Abstract

Developing highly active and durable Pt-based electrocatalysts for the oxygen reduction reaction (ORR) is a crucial target if actual commercial application of proton exchange membrane fuel cells (PEMFCs) is to be realized. Herein we show that utilizing highly dispersed and crystalline Ta2O5-modified carbon nanotubes (CNTs) as a support can stabilize Pt nanoparticles (NPs) by strengthening the metal–support interactions at the atomic scale, and furthermore, we show that this offers an efficient strategy to improve the ORR catalytic activity and durability of the Pt NPs.

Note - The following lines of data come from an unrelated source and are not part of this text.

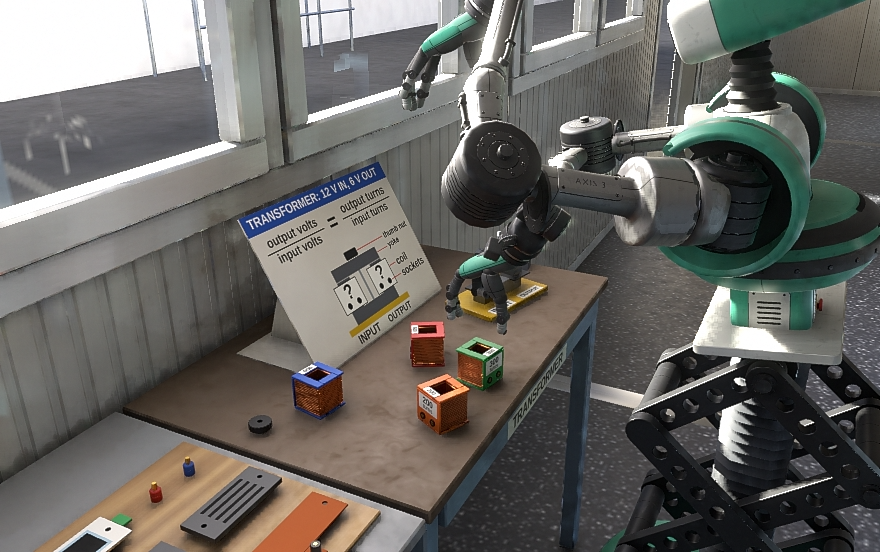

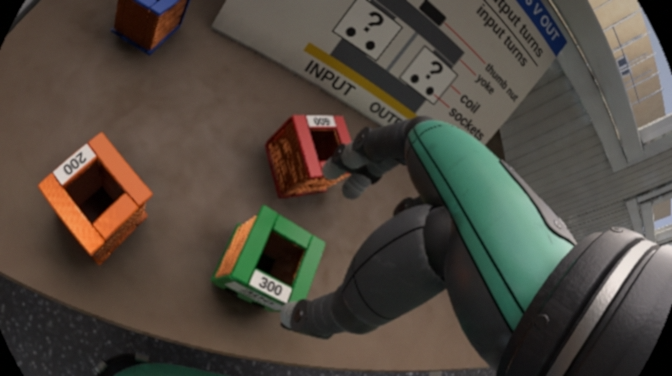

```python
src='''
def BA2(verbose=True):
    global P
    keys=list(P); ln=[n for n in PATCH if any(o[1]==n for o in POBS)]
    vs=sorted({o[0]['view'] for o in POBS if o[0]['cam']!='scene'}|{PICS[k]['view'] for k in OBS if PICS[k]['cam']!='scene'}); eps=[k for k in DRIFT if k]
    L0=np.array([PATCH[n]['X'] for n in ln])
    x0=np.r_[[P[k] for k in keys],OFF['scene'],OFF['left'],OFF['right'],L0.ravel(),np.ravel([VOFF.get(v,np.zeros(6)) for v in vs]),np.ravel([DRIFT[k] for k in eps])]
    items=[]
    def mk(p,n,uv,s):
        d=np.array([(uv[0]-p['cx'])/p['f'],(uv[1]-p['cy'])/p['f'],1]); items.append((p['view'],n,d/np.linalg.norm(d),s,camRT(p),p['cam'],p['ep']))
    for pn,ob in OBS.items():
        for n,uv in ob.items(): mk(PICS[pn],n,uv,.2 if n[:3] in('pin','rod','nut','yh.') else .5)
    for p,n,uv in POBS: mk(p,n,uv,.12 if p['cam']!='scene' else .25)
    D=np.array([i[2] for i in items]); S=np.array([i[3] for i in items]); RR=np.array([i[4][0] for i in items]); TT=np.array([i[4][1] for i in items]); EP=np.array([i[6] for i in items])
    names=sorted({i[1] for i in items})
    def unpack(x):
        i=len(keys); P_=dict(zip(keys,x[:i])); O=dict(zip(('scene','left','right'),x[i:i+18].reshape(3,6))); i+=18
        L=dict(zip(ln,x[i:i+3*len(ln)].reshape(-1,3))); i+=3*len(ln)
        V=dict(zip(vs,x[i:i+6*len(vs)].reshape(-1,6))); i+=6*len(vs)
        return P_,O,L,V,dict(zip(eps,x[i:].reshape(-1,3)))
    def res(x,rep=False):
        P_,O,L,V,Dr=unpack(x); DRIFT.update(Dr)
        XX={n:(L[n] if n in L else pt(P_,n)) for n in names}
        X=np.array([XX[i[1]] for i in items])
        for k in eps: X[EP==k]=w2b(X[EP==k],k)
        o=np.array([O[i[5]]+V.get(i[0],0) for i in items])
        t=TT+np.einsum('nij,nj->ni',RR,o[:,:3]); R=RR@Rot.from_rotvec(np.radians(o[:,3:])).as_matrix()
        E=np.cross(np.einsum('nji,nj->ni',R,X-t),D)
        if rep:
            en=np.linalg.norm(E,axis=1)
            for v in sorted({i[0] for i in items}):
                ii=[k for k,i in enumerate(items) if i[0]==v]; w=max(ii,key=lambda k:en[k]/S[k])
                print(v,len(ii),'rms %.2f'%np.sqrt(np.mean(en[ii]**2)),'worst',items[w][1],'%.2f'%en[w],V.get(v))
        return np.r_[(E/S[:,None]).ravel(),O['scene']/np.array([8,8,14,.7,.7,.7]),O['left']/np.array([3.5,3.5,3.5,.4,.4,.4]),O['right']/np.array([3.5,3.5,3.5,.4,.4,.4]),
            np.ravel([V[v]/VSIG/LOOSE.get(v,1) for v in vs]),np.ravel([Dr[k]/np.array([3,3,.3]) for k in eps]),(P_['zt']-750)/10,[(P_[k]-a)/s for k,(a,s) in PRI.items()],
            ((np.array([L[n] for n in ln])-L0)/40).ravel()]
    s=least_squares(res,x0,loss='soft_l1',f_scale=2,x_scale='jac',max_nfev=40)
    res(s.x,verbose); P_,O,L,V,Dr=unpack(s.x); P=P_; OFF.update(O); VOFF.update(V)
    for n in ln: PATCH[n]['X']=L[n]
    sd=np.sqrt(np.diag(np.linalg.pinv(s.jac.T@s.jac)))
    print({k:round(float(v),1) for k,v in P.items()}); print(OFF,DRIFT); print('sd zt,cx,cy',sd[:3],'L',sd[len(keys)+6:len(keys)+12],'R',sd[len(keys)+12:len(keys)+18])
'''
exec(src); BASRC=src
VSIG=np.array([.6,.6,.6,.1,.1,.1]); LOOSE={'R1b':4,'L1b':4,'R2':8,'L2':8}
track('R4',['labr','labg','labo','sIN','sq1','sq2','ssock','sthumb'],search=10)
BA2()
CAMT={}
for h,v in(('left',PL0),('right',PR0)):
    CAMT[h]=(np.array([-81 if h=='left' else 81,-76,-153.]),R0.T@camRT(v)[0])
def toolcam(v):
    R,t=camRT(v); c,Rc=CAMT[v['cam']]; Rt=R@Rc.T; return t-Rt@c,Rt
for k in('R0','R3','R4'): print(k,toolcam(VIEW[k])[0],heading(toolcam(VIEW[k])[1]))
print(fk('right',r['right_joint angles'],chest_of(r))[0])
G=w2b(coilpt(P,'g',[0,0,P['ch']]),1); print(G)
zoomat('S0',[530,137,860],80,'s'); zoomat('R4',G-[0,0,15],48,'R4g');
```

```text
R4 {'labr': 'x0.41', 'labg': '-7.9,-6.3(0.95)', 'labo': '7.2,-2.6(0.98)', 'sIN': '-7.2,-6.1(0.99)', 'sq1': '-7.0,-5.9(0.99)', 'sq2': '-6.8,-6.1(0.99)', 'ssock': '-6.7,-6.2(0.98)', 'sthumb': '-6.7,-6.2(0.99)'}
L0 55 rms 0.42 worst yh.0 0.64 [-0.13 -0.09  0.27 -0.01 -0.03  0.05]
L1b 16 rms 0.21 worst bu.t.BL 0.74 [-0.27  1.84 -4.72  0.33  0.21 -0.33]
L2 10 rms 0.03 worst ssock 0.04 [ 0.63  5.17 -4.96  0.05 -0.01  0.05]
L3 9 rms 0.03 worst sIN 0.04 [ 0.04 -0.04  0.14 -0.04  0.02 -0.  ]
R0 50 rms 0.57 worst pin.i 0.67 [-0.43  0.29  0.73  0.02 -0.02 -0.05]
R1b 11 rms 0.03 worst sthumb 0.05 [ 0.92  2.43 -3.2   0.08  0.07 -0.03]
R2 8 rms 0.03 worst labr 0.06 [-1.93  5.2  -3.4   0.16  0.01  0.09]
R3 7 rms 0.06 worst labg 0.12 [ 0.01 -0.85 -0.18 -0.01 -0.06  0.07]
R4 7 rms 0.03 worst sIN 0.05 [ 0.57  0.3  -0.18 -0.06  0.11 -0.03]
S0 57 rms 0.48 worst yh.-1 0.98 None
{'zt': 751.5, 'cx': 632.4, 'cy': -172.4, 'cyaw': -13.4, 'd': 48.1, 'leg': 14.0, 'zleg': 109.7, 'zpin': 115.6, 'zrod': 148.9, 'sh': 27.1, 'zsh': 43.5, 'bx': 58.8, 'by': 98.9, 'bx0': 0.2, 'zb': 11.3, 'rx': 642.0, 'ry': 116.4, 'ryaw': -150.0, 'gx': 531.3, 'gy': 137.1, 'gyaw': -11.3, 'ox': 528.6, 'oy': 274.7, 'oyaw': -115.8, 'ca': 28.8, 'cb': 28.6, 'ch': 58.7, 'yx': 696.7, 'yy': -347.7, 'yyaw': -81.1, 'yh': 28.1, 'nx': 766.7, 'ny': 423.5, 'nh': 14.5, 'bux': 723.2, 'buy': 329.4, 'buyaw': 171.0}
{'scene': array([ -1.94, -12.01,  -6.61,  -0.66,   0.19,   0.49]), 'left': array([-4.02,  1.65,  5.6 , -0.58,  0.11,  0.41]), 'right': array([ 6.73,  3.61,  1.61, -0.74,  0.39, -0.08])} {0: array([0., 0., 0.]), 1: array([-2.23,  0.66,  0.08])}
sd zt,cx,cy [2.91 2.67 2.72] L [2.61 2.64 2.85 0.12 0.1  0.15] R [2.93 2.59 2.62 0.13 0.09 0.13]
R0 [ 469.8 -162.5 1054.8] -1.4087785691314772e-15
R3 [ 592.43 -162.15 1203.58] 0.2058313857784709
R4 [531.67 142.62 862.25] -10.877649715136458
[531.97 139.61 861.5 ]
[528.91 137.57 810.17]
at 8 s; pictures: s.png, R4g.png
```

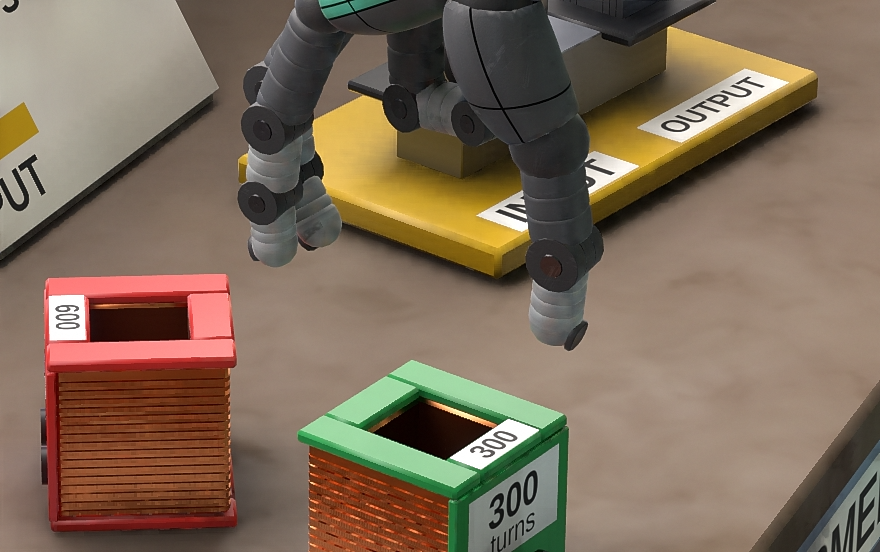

These were found to be selectively anchored on the interface of well-dispersed Ta2O5 NPs and CNTs, showing an atomic-coupled interfacial structure between Pt and Ta2O5 with lattice overlap of Pt (200) and Ta2O5 (001). X-ray absorption near edge structure (XANES) analysis shows that the electronic structure of Pt is perturbed by Ta2O5 by virtue of the formation of strong Pt–O–Ta bonds. The presence of highly crystalline Ta2O5 also induces the growth of polyhedral-structured Pt NPs with the exposure of abundant (111) and (100) facets, leading to an improved ORR activity for Pt–Ta2O5/CNT. As a result, our Pt–Ta2O5/CNT electrocatalyst exhibits high ORR activity with a large electrochemical surface area of 78.4 m2 g–1 and a mass activity of 0.23 A mg–1Pt at 0.9 V (this represents a 3.4- and 2.2-fold improvement over the corresponding activities of commercial Pt/C and Pt/CNT catalysts, respectively). Most importantly, Pt–Ta2O5/CNT possesses superior long-term durability without any obvious degradation after 10 000 cycles and thus outperforms both of the commercial Pt/C and Pt/CNT catalysts. Our strategy of using highly dispersed and crystalline Ta2O5 to stabilize Pt NPs, resulting in strengthened metal–support interactions, should facilitate the development of high-performance Pt-based ORR electrocatalysts for use in fuel cells.